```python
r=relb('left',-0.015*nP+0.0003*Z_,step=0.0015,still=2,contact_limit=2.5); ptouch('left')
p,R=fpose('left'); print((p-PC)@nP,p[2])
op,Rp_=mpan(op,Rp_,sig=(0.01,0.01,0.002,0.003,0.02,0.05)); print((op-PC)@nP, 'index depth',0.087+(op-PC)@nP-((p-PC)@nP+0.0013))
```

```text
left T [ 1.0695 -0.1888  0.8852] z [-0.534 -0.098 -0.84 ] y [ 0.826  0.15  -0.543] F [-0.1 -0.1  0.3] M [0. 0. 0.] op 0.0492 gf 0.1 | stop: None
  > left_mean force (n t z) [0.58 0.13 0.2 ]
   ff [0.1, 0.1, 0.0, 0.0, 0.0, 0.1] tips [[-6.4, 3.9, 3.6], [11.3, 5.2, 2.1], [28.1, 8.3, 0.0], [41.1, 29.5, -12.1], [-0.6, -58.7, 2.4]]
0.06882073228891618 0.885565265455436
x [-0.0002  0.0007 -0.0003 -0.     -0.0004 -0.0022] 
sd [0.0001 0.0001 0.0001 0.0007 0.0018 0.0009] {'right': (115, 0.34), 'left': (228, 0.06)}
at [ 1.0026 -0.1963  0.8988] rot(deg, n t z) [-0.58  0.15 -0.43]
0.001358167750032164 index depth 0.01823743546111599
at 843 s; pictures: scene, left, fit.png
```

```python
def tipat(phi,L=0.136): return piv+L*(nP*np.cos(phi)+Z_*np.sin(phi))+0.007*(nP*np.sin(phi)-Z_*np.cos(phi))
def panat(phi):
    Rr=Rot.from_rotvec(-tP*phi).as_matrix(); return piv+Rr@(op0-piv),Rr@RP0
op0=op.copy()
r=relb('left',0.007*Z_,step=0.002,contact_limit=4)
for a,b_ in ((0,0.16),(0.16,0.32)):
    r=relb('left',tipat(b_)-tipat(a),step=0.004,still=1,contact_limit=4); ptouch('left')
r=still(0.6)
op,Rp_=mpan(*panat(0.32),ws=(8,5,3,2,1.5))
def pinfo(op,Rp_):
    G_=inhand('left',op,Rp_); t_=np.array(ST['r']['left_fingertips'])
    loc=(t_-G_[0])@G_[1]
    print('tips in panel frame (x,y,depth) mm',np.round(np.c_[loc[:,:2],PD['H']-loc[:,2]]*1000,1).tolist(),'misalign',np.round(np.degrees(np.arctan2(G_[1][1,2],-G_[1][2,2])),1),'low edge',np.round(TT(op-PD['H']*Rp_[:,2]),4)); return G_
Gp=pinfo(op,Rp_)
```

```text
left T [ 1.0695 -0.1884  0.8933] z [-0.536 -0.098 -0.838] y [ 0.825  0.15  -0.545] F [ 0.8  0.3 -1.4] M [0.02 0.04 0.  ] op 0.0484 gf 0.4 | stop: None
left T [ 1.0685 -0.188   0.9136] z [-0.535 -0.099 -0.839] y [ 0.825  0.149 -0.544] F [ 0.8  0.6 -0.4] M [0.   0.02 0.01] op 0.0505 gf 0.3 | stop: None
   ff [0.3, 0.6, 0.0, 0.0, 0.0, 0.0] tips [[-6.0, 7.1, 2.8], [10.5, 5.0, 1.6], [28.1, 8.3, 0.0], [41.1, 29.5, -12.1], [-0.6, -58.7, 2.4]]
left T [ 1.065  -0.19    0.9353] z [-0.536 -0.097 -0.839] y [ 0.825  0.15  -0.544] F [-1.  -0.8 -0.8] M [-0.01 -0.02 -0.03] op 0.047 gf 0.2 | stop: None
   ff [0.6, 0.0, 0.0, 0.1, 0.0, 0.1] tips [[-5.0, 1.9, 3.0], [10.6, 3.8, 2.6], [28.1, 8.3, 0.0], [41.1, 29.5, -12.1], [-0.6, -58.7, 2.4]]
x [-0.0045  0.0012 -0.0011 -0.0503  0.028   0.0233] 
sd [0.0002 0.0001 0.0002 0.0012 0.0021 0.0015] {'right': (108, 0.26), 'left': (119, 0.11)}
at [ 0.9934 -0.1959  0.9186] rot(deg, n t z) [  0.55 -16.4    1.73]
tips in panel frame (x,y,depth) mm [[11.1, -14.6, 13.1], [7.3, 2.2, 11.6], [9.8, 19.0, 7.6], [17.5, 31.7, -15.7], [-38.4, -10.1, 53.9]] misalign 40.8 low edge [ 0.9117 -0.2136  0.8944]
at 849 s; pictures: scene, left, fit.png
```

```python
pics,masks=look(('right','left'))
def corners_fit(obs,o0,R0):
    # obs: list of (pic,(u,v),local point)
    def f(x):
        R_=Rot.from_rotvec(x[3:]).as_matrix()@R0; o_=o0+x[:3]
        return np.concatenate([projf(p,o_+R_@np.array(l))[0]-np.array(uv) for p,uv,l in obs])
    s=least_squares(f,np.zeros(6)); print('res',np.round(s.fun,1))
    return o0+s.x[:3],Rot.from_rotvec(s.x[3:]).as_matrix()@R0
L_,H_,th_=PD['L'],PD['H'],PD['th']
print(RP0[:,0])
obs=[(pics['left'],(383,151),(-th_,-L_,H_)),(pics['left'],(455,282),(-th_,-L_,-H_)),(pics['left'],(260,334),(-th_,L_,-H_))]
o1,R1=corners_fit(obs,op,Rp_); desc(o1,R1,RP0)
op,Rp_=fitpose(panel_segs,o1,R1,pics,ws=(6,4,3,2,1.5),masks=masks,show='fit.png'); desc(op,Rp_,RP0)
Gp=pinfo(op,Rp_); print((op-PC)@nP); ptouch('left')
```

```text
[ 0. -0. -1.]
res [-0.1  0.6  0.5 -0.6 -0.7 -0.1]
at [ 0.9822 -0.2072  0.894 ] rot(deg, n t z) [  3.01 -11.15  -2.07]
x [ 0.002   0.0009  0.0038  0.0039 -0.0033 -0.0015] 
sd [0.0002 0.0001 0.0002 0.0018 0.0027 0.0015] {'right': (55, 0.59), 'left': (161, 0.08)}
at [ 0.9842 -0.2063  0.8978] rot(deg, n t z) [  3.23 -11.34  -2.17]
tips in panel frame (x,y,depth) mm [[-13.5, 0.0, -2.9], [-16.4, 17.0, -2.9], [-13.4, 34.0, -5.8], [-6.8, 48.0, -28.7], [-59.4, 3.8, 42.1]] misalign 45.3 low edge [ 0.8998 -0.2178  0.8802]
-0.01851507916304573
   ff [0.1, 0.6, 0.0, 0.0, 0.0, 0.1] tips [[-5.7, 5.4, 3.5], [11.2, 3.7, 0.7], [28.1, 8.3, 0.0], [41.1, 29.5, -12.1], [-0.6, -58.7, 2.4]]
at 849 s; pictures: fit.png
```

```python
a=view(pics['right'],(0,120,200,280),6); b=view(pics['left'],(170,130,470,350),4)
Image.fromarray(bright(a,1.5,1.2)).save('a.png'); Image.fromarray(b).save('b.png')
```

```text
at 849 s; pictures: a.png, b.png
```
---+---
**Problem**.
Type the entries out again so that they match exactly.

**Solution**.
```python
r=relb('left',-0.015*nP+0.0003*Z_,step=0.0015,still=2,contact_limit=2.5); ptouch('left')
p,R=fpose('left'); print((p-PC)@nP,p[2])
op,Rp_=mpan(op,Rp_,sig=(0.01,0.01,0.002,0.003,0.02,0.05)); print((op-PC)@nP, 'index depth',0.087+(op-PC)@nP-((p-PC)@nP+0.0013))
```

```text
left T [ 1.0695 -0.1888  0.8852] z [-0.534 -0.098 -0.84 ] y [ 0.826  0.15  -0.543] F [-0.1 -0.1  0.3] M [0. 0. 0.] op 0.0492 gf 0.1 | stop: None
  > left_mean force (n t z) [0.58 0.13 0.2 ]
   ff [0.1, 0.1, 0.0, 0.0, 0.0, 0.1] tips [[-6.4, 3.9, 3.6], [11.3, 5.2, 2.1], [28.1, 8.3, 0.0], [41.1, 29.5, -12.1], [-0.6, -58.7, 2.4]]
0.06882073228891618 0.885565265455436
x [-0.0002  0.0007 -0.0003 -0.     -0.0004 -0.0022] 
sd [0.0001 0.0001 0.0001 0.0007 0.0018 0.0009] {'right': (115, 0.34), 'left': (228, 0.06)}
at [ 1.0026 -0.1963  0.8988] rot(deg, n t z) [-0.58  0.15 -0.43]
0.001358167750032164 index depth 0.01823743546111599
at 843 s; pictures: scene, left, fit.png
```

```python
def tipat(phi,L=0.136): return piv+L*(nP*np.cos(phi)+Z_*np.sin(phi))+0.007*(nP*np.sin(phi)-Z_*np.cos(phi))
def panat(phi):
    Rr=Rot.from_rotvec(-tP*phi).as_matrix(); return piv+Rr@(op0-piv),Rr@RP0
op0=op.copy()
r=relb('left',0.007*Z_,step=0.002,contact_limit=4)
for a,b_ in ((0,0.16),(0.16,0.32)):
    r=relb('left',tipat(b_)-tipat(a),step=0.004,still=1,contact_limit=4); ptouch('left')
r=still(0.6)
op,Rp_=mpan(*panat(0.32),ws=(8,5,3,2,1.5))
def pinfo(op,Rp_):
    G_=inhand('left',op,Rp_); t_=np.array(ST['r']['left_fingertips'])
    loc=(t_-G_[0])@G_[1]
    print('tips in panel frame (x,y,depth) mm',np.round(np.c_[loc[:,:2],PD['H']-loc[:,2]]*1000,1).tolist(),'misalign',np.round(np.degrees(np.arctan2(G_[1][1,2],-G_[1][2,2])),1),'low edge',np.round(TT(op-PD['H']*Rp_[:,2]),4)); return G_
Gp=pinfo(op,Rp_)
```

```text
left T [ 1.0695 -0.1884  0.8933] z [-0.536 -0.098 -0.838] y [ 0.825  0.15  -0.545] F [ 0.8  0.3 -1.4] M [0.02 0.04 0.  ] op 0.0484 gf 0.4 | stop: None
left T [ 1.0685 -0.188   0.9136] z [-0.535 -0.099 -0.839] y [ 0.825  0.149 -0.544] F [ 0.8  0.6 -0.4] M [0.   0.02 0.01] op 0.0505 gf 0.3 | stop: None
   ff [0.3, 0.6, 0.0, 0.0, 0.0, 0.0] tips [[-6.0, 7.1, 2.8], [10.5, 5.0, 1.6], [28.1, 8.3, 0.0], [41.1, 29.5, -12.1], [-0.6, -58.7, 2.4]]
left T [ 1.065  -0.19    0.9353] z [-0.536 -0.097 -0.839] y [ 0.825  0.15  -0.544] F [-1.  -0.8 -0.8] M [-0.01 -0.02 -0.03] op 0.047 gf 0.2 | stop: None
   ff [0.6, 0.0, 0.0, 0.1, 0.0, 0.1] tips [[-5.0, 1.9, 3.0], [10.6, 3.8, 2.6], [28.1, 8.3, 0.0], [41.1, 29.5, -12.1], [-0.6, -58.7, 2.4]]
x [-0.0045  0.0012 -0.0011 -0.0503  0.028   0.0233] 
sd [0.0002 0.0001 0.0002 0.0012 0.0021 0.0015] {'right': (108, 0.26), 'left': (119, 0.11)}
at [ 0.9934 -0.1959  0.9186] rot(deg, n t z) [  0.55 -16.4    1.73]
tips in panel frame (x,y,depth) mm [[11.1, -14.6, 13.1], [7.3, 2.2, 11.6], [9.8, 19.0, 7.6], [17.5, 31.7, -15.7], [-38.4, -10.1, 53.9]] misalign 40.8 low edge [ 0.9117 -0.2136  0.8944]
at 849 s; pictures: scene, left, fit.png
```

```python
pics,masks=look(('right','left'))
def corners_fit(obs,o0,R0):
    # obs: list of (pic,(u,v),local point)
    def f(x):
        R_=Rot.from_rotvec(x[3:]).as_matrix()@R0; o_=o0+x[:3]
        return np.concatenate([projf(p,o_+R_@np.array(l))[0]-np.array(uv) for p,uv,l in obs])
    s=least_squares(f,np.zeros(6)); print('res',np.round(s.fun,1))
    return o0+s.x[:3],Rot.from_rotvec(s.x[3:]).as_matrix()@R0
L_,H_,th_=PD['L'],PD['H'],PD['th']
print(RP0[:,0])
obs=[(pics['left'],(383,151),(-th_,-L_,H_)),(pics['left'],(455,282),(-th_,-L_,-H_)),(pics['left'],(260,334),(-th_,L_,-H_))]
o1,R1=corners_fit(obs,op,Rp_); desc(o1,R1,RP0)
op,Rp_=fitpose(panel_segs,o1,R1,pics,ws=(6,4,3,2,1.5),masks=masks,show='fit.png'); desc(op,Rp_,RP0)
Gp=pinfo(op,Rp_); print((op-PC)@nP); ptouch('left')
```

```text
[ 0. -0. -1.]
res [-0.1  0.6  0.5 -0.6 -0.7 -0.1]
at [ 0.9822 -0.2072  0.894 ] rot(deg, n t z) [  3.01 -11.15  -2.07]
x [ 0.002   0.0009  0.0038  0.0039 -0.0033 -0.0015] 
sd [0.0002 0.0001 0.0002 0.0018 0.0027 0.0015] {'right': (55, 0.59), 'left': (161, 0.08)}
at [ 0.9842 -0.2063  0.8978] rot(deg, n t z) [  3.23 -11.34  -2.17]
tips in panel frame (x,y,depth) mm [[-13.5, 0.0, -2.9], [-16.4, 17.0, -2.9], [-13.4, 34.0, -5.8], [-6.8, 48.0, -28.7], [-59.4, 3.8, 42.1]] misalign 45.3 low edge [ 0.8998 -0.2178  0.8802]
-0.01851507916304573
   ff [0.1, 0.6, 0.0, 0.0, 0.0, 0.1] tips [[-5.7, 5.4, 3.5], [11.2, 3.7, 0.7], [28.1, 8.3, 0.0], [41.1, 29.5, -12.1], [-0.6, -58.7, 2.4]]
at 849 s; pictures: fit.png
```

```python
a=view(pics['right'],(0,120,200,280),6); b=view(pics['left'],(170,130,470,350),4)
Image.fromarray(bright(a,1.5,1.2)).save('a.png'); Image.fromarray(b).save('b.png')
```

```text
at 849 s; pictures: a.png, b.png
```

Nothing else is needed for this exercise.